What is there to be said of the man? The holes in his first attack on Bolt have been pointed out at some length by the victim, yet when Marr turned again to the subject last night, the only response was a dismissive "apology" followed by this snide advice to Bolt: "If you want to convince your readers you're a fair and truthful commentator, put your energies into your column." At Media Watch, truth is whatever Marr and the boys choose to make it.
Media Watch is looking kinda train-wreckish. Maybe I’ll talk a little about Dave and his Marrtians at 1.45 today when I’m on James Valentine’s show. Or maybe I’ll skip the show, buy myself a Uday Hussein Go-Pack, and hit the road:
What does a psychopathic dictator’s son pack when he’s on the run? According to CNN, found in Uday Hussein’s briefcase (in addition to US $400,000): Viagra, a condom, packaged underwear (first thing he reached for when the 101st rang the doorbell), cologne and a "tacky tie".
Visit Alan R. M. Jones for quality condom, cologne, and tacky tie links in the above piece. And for quality cartooning, check it out: Day By Day is back.
Mike Marshall, editor of Alabama’s Mobile Register, has been debating Maureen Dowd’s evasiveness with NYT editorial page editor Gail Collins:
Dear Ms. Collins:
Now that the Times is settling in with a new editor, I need clarification on a matter that came up during all the post-Jayson Blair newsroom tumult.

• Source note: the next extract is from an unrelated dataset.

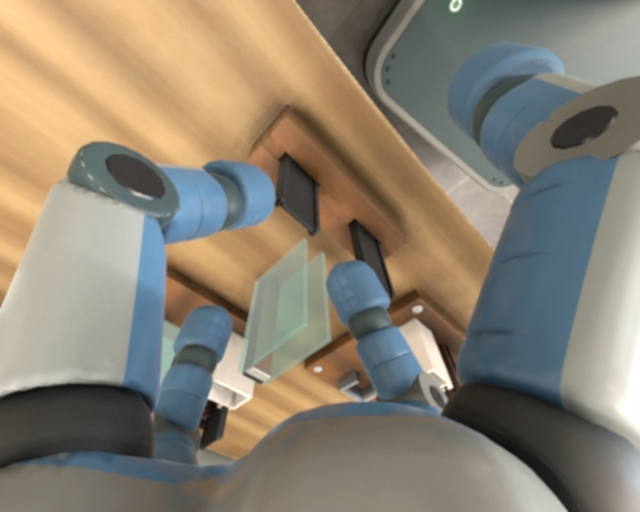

As editor of the Mobile Register, I subscribe to The New York Times Wire Service. Until earlier this summer, we printed Maureen Dowd's columns on our op-ed pages. We stopped running her column after publishing the following correction:
An opinion column by Maureen Dowd of The New York Times, published in the May 15 Mobile Register, should have quoted President Bush as saying, "That group of terrorists who attacked our country is slowly but surely being decimated. Right now, about half of all the top al-Qaida operatives are either jailed or dead. In either case, they're not a problem anymore." Dowd's column changed the president's meaning by omitting the quote's second sentence and the opening words of the third sentence: "That group of terrorists who attacked our country is slowly but surely being decimated ... They're not a problem anymore."
A reply (one of two) from Gail Collins:
After Maureen received complaints about the editing of the quote she decided to reprint it in full in a later column, which ran on May 28. We're confident it was never her intention to distort the meaning.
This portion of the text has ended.